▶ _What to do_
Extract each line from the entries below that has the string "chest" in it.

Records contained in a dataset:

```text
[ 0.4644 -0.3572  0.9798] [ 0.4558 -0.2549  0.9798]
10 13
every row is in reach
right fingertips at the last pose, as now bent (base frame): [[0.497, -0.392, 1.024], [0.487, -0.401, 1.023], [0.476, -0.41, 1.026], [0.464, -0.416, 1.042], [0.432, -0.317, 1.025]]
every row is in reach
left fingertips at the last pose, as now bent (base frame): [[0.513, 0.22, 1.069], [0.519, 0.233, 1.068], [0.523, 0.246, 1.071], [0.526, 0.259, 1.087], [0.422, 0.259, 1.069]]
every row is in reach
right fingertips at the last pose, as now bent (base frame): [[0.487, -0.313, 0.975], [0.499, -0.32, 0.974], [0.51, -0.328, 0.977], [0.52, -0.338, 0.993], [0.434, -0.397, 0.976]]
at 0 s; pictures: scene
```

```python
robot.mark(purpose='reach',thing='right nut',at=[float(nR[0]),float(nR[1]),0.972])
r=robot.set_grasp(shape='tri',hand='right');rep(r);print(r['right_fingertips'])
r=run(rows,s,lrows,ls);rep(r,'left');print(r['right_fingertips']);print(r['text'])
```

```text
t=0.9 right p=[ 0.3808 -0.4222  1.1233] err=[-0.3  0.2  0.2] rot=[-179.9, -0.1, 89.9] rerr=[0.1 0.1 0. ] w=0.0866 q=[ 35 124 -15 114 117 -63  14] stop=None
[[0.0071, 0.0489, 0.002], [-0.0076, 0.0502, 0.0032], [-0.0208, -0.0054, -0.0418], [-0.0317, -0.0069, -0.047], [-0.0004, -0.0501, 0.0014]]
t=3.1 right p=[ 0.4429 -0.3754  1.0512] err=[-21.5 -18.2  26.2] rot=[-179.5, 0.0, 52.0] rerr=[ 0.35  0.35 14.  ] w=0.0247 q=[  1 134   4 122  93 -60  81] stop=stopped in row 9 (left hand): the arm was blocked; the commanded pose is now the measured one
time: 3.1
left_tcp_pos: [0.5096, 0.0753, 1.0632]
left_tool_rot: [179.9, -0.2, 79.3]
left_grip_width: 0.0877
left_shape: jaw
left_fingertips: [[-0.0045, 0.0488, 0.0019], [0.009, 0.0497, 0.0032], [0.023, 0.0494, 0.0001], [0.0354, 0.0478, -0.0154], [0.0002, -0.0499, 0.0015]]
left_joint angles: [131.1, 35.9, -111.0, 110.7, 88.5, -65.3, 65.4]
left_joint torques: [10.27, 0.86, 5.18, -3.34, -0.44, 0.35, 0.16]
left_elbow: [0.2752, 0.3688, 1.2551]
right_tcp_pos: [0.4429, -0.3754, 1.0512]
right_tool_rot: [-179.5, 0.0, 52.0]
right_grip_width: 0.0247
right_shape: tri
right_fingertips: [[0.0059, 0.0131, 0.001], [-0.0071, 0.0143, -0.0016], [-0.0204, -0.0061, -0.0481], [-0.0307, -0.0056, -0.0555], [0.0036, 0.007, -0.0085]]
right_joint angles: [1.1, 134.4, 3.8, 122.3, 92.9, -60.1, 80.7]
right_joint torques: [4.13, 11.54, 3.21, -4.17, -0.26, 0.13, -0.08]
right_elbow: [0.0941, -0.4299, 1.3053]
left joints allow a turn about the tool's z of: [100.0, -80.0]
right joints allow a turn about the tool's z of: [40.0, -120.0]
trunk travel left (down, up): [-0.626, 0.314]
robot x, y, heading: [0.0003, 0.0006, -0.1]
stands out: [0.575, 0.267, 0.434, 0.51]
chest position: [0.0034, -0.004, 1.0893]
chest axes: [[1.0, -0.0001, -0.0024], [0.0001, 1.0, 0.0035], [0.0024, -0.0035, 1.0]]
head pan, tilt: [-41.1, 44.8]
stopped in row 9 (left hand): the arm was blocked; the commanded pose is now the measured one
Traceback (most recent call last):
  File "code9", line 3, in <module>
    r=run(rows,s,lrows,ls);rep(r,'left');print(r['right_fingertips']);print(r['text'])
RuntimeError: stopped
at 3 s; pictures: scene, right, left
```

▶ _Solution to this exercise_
chest position: [0.0034, -0.004, 1.0893]
chest axes: [[1.0, -0.0001, -0.0024], [0.0001, 1.0, 0.0035], [0.0024, -0.0035, 1.0]]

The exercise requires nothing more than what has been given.